Председатель оторвал взгляд от своего блокнота.
— Шестьдесят.
— А с каким числом вы можете временно обойтись?
— Все нужны. Ведь это лишь половина довоенного штата. А работы у каждого, кого ни возьми — архитектора, санитарного врача района или сотрудника жилотдела, — больше, чем прежде.

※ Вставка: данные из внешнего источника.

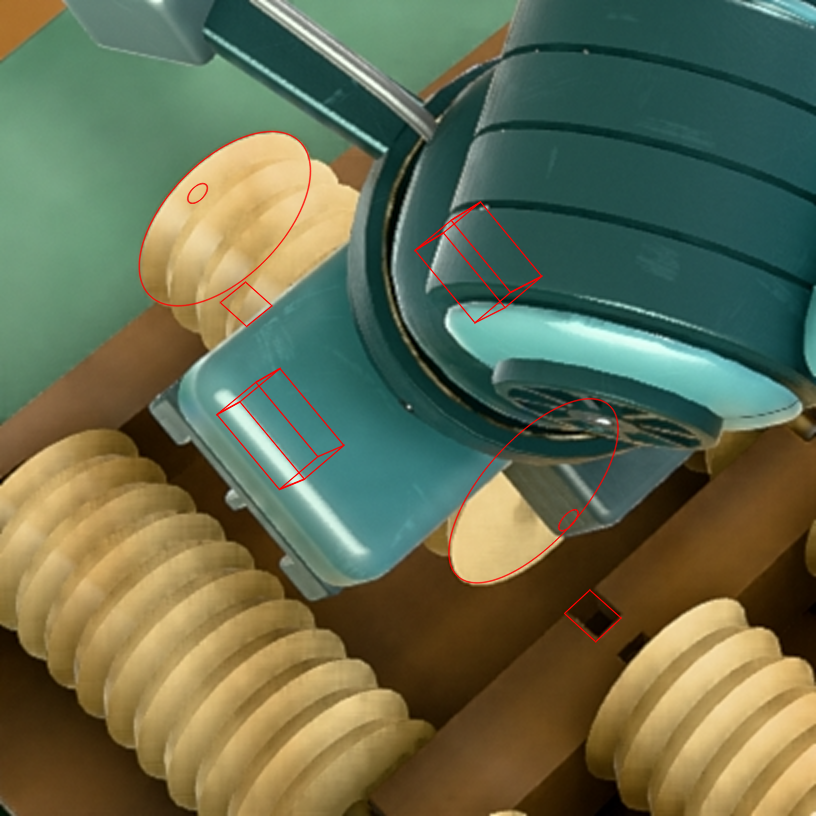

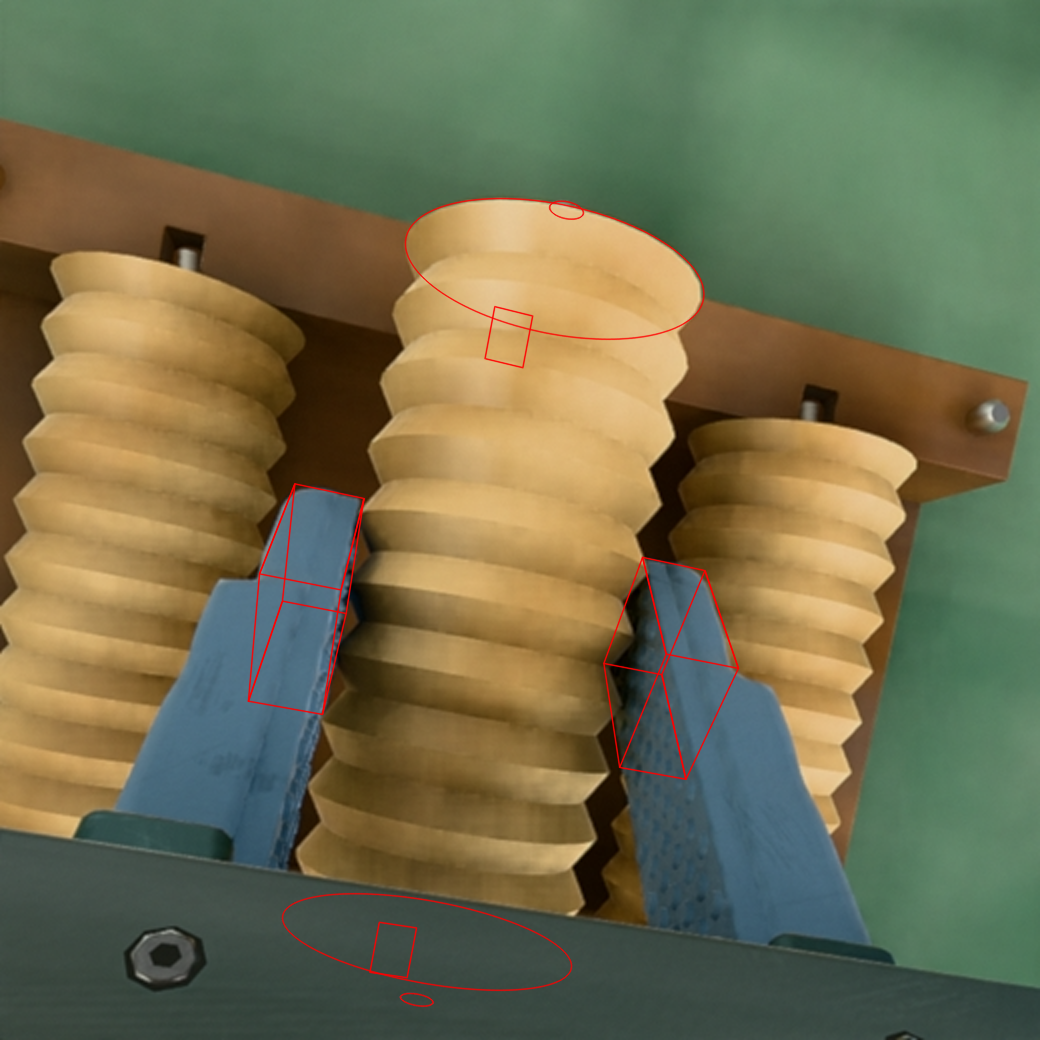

— А если на эти полмесяца установить в управлении каждый второй день только дежурства? А через день все выходили бы на работы по захоронению?
— Видите ли…
— Возможно это?
— Да, пожалуй…
— А сколько человек работает в министерствах?
Никто не мог ответить даже приблизительно. Ласло повернулся к Новотному.
— Приблизительно тысяча двести человек имеют освобождение в связи с работой в учреждениях… На сегодня, — ответил тот.
— Тысяча двести человек! Из них не более двухсот заняты по-настоящему важным делом! Какая сейчас работа в министерствах? Никакой.
— Простите, не совсем так. Разбирают руины, приводят в порядок помещения.
— Затем, — продолжал, не давая себя сбить, Ласло, — восемьсот управляющих домами — на две недели можно и их привлечь к общественным работам!
Озди зло заерзал в своем кресле.
— Ну, что вы! Сейчас эти несчастные управляющие делают буквально все — начиная от доставки хлеба и выдачи пайков до ухода за больными… Только что пеленки не стирают!.. Чего же вы хотите от них еще? Каждый день их вызывают и заставляют часами высиживать в коридорах проверочных комиссий.
— На две недели проверочные комиссии, кстати, тоже могут прервать свою работу и принять участие в захоронении.
— Да, но простите…
Озди безнадежно махнул рукой и откинулся в кресле, давая понять, что после таких заявлений он отказывается от дальнейшей дискуссии.
Озди был необуздан, раздражителен, упорен. Говорили, что дома он настоящий тиран. Происходил Озди из судетских немцев: деда его в свое время пригласили в Венгрию главным инженером на Римамураньский металлургический завод. Венгерскую же фамилию взял себе, еще в студенческие годы, сам Озди, собиравшийся после окончания юридического факультета посвятить себя политике. С годами семейство Озди разбогатело, обзавелось имением, породнилось с провинциальными дворянами, приспособилось к ним, переняло их привычки и обычаи. Сам Дёзё Озди за фронтовую службу и боевые ордена получил право писать в конце имени вместо обычного «и», дворянское «ипсилон», но на титул «витязь» претендовать уже не мог, ибо был женат на дочери мишкольцского еврея, оптового торговца строевым лесом.